42 Trekt niet op, want de HEERE zal in het midden van u niet zijn; opdat gij niet geslagen wordt, voor het aangezicht uwer vijanden.
Non salite, perché l’Eterno non è in mezzo a voi; che non abbiate ad essere sconfitti dai vostri nemici!
43 Want de Amalekieten, en de Kanaanieten zijn daar voor uw aangezicht, en gij zult door het zwaard vallen; want, omdat gij u afgekeerd hebt van den HEERE, zo zal de HEERE met u niet zijn.
Poiché là, di fronte a voi, stanno gli Amalekiti e i Cananei, e voi cadrete per la spada; giacché vi siete sviati dall’Eterno, l’Eterno non sarà con voi”.

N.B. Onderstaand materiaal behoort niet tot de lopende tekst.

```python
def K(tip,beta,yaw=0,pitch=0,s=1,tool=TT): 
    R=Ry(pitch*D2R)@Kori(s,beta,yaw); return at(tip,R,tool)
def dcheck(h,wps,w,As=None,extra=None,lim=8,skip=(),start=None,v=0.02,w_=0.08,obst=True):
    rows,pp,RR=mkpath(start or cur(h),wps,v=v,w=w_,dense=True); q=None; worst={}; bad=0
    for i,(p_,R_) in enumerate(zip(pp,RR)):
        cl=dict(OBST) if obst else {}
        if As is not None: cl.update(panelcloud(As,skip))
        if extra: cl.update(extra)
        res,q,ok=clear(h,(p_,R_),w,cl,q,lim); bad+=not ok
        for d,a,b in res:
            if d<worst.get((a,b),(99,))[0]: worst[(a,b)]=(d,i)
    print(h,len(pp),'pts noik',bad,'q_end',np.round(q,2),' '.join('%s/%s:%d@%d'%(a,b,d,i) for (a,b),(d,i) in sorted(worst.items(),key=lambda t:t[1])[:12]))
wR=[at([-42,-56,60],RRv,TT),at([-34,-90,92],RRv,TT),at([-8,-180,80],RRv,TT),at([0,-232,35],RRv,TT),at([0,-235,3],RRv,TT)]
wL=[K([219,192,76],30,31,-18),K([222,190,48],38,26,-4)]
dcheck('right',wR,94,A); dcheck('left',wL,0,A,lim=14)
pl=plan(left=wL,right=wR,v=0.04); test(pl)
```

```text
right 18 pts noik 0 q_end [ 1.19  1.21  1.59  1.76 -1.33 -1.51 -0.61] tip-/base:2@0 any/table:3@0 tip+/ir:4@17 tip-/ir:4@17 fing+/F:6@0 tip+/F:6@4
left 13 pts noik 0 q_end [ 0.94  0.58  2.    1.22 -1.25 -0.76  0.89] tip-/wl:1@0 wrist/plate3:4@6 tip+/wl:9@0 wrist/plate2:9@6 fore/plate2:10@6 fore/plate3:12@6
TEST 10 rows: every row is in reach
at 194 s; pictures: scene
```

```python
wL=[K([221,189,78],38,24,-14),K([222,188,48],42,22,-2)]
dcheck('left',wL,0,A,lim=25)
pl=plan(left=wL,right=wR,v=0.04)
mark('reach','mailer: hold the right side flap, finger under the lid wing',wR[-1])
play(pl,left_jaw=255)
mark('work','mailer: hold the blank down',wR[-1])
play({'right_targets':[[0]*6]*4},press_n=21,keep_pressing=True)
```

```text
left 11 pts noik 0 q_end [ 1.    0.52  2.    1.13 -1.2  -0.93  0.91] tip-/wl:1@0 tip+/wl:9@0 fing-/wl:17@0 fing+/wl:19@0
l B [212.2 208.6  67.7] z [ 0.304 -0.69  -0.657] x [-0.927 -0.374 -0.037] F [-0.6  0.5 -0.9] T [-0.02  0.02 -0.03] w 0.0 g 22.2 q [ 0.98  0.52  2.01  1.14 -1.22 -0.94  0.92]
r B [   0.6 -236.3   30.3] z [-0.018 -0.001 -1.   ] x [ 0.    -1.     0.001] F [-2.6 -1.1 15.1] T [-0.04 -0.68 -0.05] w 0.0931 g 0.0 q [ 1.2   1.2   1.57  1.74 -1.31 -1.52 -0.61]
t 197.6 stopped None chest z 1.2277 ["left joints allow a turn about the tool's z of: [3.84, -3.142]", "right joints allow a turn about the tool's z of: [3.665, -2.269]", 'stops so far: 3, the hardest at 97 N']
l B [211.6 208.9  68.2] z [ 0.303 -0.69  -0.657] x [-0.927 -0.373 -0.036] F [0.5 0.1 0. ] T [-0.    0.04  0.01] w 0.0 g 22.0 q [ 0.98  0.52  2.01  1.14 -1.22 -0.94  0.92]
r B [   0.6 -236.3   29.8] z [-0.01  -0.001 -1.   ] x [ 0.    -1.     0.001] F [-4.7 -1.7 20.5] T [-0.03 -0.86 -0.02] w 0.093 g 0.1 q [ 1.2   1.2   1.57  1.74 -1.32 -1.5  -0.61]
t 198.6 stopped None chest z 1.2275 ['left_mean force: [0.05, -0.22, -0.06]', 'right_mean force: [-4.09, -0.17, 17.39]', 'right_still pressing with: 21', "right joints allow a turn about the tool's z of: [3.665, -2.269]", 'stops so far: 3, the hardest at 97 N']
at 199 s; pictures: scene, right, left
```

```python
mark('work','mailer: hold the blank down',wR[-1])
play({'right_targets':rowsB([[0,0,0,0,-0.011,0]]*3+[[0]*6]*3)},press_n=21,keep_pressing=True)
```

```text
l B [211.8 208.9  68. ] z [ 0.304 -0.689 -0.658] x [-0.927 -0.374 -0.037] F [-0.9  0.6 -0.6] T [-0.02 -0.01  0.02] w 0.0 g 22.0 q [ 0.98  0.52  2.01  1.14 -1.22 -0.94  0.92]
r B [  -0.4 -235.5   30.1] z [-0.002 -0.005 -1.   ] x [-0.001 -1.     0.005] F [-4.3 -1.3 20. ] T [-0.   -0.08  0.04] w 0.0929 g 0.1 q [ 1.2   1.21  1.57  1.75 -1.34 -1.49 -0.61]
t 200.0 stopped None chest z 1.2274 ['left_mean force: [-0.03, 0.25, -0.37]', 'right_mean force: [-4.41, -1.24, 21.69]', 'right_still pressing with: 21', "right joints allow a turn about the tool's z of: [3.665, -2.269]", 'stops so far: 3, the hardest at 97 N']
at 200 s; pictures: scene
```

44 Nochtans poogden zij vermetel, om op de hoogte des bergs te klimmen; maar de ark des verbonds des HEEREN en Mozes scheidden niet uit het midden des legers.
Nondimeno, s’ostinarono a salire sulla cima del monte; ma l’arca del patto dell’Eterno e Mosè non si mossero di mezzo al campo.
45 Toen kwamen af de Amalekieten en de Kanaanieten, die in dat gebergte woonden, en sloegen hen, en versmeten hen, tot Horma toe.
Allora gli Amalekiti e i Cananei che abitavano su quel monte scesero giù, li batterono, e li fecero a pezzi fino a Hormah.